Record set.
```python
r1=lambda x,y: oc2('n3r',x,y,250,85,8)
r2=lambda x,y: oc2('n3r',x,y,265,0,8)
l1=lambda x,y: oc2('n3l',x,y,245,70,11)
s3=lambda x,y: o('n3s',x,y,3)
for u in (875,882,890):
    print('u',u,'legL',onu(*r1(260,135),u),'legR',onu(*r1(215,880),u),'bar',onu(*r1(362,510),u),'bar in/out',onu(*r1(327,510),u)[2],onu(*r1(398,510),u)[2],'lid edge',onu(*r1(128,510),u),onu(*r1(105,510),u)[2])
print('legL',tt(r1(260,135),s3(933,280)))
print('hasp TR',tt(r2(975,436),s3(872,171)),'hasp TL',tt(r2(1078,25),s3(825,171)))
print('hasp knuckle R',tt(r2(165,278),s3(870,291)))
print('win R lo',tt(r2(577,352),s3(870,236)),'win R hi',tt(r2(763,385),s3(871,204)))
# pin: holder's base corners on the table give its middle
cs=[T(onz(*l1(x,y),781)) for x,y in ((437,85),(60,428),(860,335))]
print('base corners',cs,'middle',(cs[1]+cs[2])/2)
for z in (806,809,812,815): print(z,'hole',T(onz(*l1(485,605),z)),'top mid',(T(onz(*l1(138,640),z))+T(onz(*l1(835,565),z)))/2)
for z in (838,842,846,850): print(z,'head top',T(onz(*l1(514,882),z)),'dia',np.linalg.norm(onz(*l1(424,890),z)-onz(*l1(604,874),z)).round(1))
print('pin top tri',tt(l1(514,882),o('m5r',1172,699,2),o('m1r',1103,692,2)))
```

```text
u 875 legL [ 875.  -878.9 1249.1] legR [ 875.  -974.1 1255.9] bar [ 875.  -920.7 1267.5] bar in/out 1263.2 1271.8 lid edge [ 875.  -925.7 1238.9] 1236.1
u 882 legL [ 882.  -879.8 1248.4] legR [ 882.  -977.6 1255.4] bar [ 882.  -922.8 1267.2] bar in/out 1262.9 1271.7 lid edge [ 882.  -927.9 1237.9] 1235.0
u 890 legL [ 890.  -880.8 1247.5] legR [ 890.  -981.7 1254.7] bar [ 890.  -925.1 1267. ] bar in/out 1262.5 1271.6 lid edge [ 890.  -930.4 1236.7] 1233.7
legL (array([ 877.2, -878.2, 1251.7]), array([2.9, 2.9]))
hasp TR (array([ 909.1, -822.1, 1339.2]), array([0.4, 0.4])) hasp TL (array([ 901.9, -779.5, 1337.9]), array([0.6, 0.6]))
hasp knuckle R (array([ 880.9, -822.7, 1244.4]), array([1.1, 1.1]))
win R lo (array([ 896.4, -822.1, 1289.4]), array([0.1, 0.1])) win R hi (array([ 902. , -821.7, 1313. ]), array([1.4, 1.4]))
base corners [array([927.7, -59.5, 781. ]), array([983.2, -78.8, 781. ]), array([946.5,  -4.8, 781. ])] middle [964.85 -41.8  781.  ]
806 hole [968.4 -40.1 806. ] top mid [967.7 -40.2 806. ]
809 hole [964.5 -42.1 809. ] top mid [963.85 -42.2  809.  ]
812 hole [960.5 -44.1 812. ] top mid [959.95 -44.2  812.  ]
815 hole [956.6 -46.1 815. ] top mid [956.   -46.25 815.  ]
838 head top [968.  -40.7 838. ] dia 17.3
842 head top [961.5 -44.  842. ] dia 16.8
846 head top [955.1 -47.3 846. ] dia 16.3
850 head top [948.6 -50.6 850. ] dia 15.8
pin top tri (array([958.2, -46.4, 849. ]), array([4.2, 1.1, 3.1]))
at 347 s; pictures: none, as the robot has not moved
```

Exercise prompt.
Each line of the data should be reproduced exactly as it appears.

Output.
```python
r1=lambda x,y: oc2('n3r',x,y,250,85,8)
r2=lambda x,y: oc2('n3r',x,y,265,0,8)
l1=lambda x,y: oc2('n3l',x,y,245,70,11)
s3=lambda x,y: o('n3s',x,y,3)
for u in (875,882,890):
    print('u',u,'legL',onu(*r1(260,135),u),'legR',onu(*r1(215,880),u),'bar',onu(*r1(362,510),u),'bar in/out',onu(*r1(327,510),u)[2],onu(*r1(398,510),u)[2],'lid edge',onu(*r1(128,510),u),onu(*r1(105,510),u)[2])
print('legL',tt(r1(260,135),s3(933,280)))
print('hasp TR',tt(r2(975,436),s3(872,171)),'hasp TL',tt(r2(1078,25),s3(825,171)))
print('hasp knuckle R',tt(r2(165,278),s3(870,291)))
print('win R lo',tt(r2(577,352),s3(870,236)),'win R hi',tt(r2(763,385),s3(871,204)))
# pin: holder's base corners on the table give its middle
cs=[T(onz(*l1(x,y),781)) for x,y in ((437,85),(60,428),(860,335))]
print('base corners',cs,'middle',(cs[1]+cs[2])/2)
for z in (806,809,812,815): print(z,'hole',T(onz(*l1(485,605),z)),'top mid',(T(onz(*l1(138,640),z))+T(onz(*l1(835,565),z)))/2)
for z in (838,842,846,850): print(z,'head top',T(onz(*l1(514,882),z)),'dia',np.linalg.norm(onz(*l1(424,890),z)-onz(*l1(604,874),z)).round(1))
print('pin top tri',tt(l1(514,882),o('m5r',1172,699,2),o('m1r',1103,692,2)))
```

```text
u 875 legL [ 875.  -878.9 1249.1] legR [ 875.  -974.1 1255.9] bar [ 875.  -920.7 1267.5] bar in/out 1263.2 1271.8 lid edge [ 875.  -925.7 1238.9] 1236.1
u 882 legL [ 882.  -879.8 1248.4] legR [ 882.  -977.6 1255.4] bar [ 882.  -922.8 1267.2] bar in/out 1262.9 1271.7 lid edge [ 882.  -927.9 1237.9] 1235.0
u 890 legL [ 890.  -880.8 1247.5] legR [ 890.  -981.7 1254.7] bar [ 890.  -925.1 1267. ] bar in/out 1262.5 1271.6 lid edge [ 890.  -930.4 1236.7] 1233.7
legL (array([ 877.2, -878.2, 1251.7]), array([2.9, 2.9]))
hasp TR (array([ 909.1, -822.1, 1339.2]), array([0.4, 0.4])) hasp TL (array([ 901.9, -779.5, 1337.9]), array([0.6, 0.6]))
hasp knuckle R (array([ 880.9, -822.7, 1244.4]), array([1.1, 1.1]))
win R lo (array([ 896.4, -822.1, 1289.4]), array([0.1, 0.1])) win R hi (array([ 902. , -821.7, 1313. ]), array([1.4, 1.4]))
base corners [array([927.7, -59.5, 781. ]), array([983.2, -78.8, 781. ]), array([946.5,  -4.8, 781. ])] middle [964.85 -41.8  781.  ]
806 hole [968.4 -40.1 806. ] top mid [967.7 -40.2 806. ]
809 hole [964.5 -42.1 809. ] top mid [963.85 -42.2  809.  ]
812 hole [960.5 -44.1 812. ] top mid [959.95 -44.2  812.  ]
815 hole [956.6 -46.1 815. ] top mid [956.   -46.25 815.  ]
838 head top [968.  -40.7 838. ] dia 17.3
842 head top [961.5 -44.  842. ] dia 16.8
846 head top [955.1 -47.3 846. ] dia 16.3
850 head top [948.6 -50.6 850. ] dia 15.8
pin top tri (array([958.2, -46.4, 849. ]), array([4.2, 1.1, 3.1]))
at 347 s; pictures: none, as the robot has not moved
```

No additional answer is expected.